18 At [13] (footnote omitted).
19 See, for example, Longman v Police [2017] NZHC 2928; Parkinson v Police [2019] NZHC 1710;
Kirk v R [2019] NZHC 3361; R v Tai [2021] NZHC 2769 at [38]; Paul v Police [2021] NZHC
1924; and Harris v Police [2022] NZHC 345. The Court of Appeal has followed this approach in both Diaz v R [2021] NZCA 426 at [50] (where 6 months spent in custody justified a 12-month credit from Mr Diaz's sentence of imprisonment, which was then halved when it was converted to home detention) and Williams v R [2021] NZCA 333 at [26] (where the Court held that 6 weeks spent in custody justified a credit of 3 months deducted from Mr Williams' sentence of imprisonment, which was then halved to reach a sentence of home detention).
[34] I propose to take the “one for one” approach described in Mason which appears to be the dominant judicial approach.
[35] However, I emphasise, as with Fitzgerald J, that what the cases do not diverge on is the principle that in determining the length of time of a sentence of home detention, an evaluative exercise is necessary. Accordingly, the so-called “one for one” approach is not mandatory.20
Applying the principles to this case
[36] Here, the Judge did not specifically address how he calculated the six-month sentence of home detention, and nor did he overtly factor in the time spent on remand.
[37] Given his conclusion that the 12-month sentence should be commuted to home detention, his absence of reasons as to why this should be other than six months’ home detention is telling. Perhaps there is the implication that anything less than that would be inadequate for accountability purposes. But this reasoning is not explicit, and it should have been. In my view, the Judge should have made an allowance for the time spent on custodial remand after commuting the sentence of imprisonment to one of six months’ home detention.
[38] I am of the view that the Judge should have specifically addressed if, and how, he proposed to take into account the three months spent on remand. He did not do so. There was not only an “arithmetical error“—as politely characterised by Mr Kim— but also, in my view and with great respect, an error of principle.
[39] The “one for one” approach in terms of factoring in custodial remand time would have resulted in a sentence of three months’ home detention. This approach should have been adopted.
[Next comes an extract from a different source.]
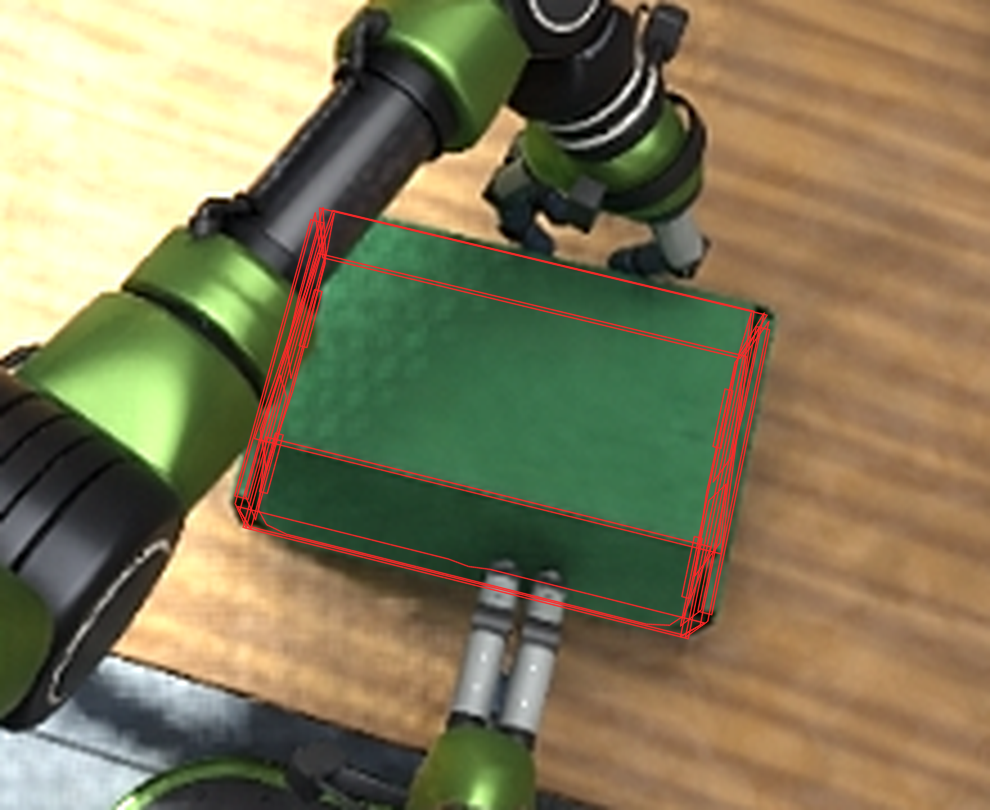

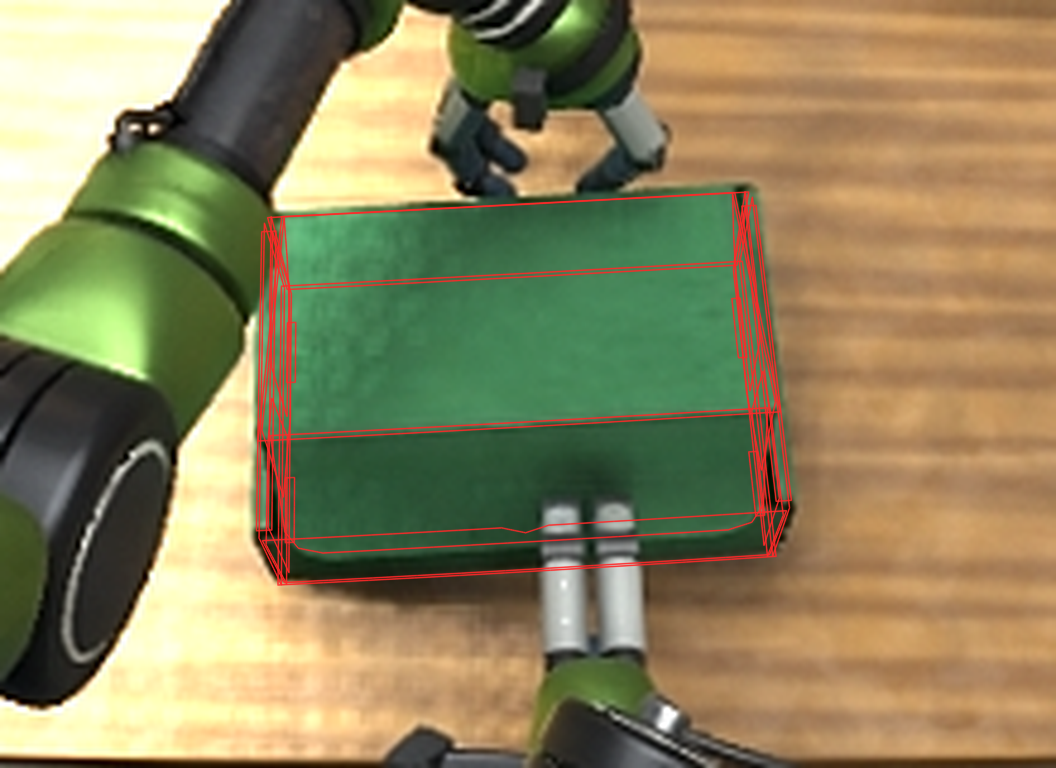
[40] That being the case, as there has been an error in the Judge’s approach, I am quite satisfied that this has resulted in a manifestly excessive sentence—that is a home detention sentence that is twice as long as it should have been.
20 Kidman v R [2011] NZCA 62, (2011) 25 CRNZ 268.
Result
[41] I quash the sentence of six months’ home detention and replace it with three months’ home detention.